Il y a un bon bouquin qui prend appui sur le conte Kirikou, il date de 2004, je l'avais trouvé interessant (mais je ne l'ai pas). voir ce lien si tu veux http://www.jidv.com/Viol_et_renaissance.htm
je te donne le lien direct vers la présentation du livre par son auteure
http://www.jidv.com/CORMON,%20V%20-%20JIDV%202002%201%20(1).htm
Née en 1959, Véronique CORMON est psychothérapeute et psychologue clinicienne. Spécialisée en victimologie, elle reçoit des patients en consultation individuelle et anime des groupes de psychothérapie. Elle raconte son propre vécu du viol dans ce livre, j'avais trouvé que ça sonnait juste ce qu'elle écrit.

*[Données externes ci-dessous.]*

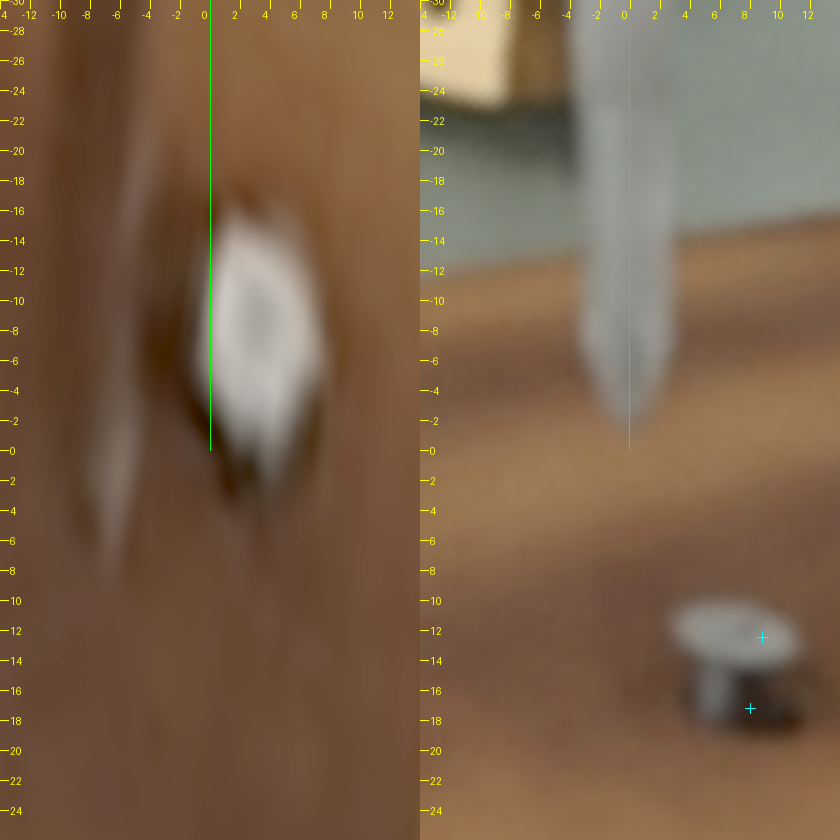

Quand j'ai vu Kirikou, je n'ai pas compris de quoi cela parlait vraiment (ou peut-être que je n'ai pas voulu comprendre) mais j'ai senti quelque chose dans ce conte.
C'est une très bonne analyse.
Sinon je "rêve" d'une reconnaissance de crime sexiste au même titre que crime raciste ou antisémite. J'ai réellement envie, mais aussi besoin, de me battre pour ça.
moi aussi pour Kirikou j'avais ressenti quelque chose et j'avais pensé aux questions sur l'excision ... oui je pense qu'il y a + qu'un beau conte, après je ne "jurerai" pas que ce soit ceci ou cela mais j'avais bien accroché au fil conducteur proposé dans l'ouvrage.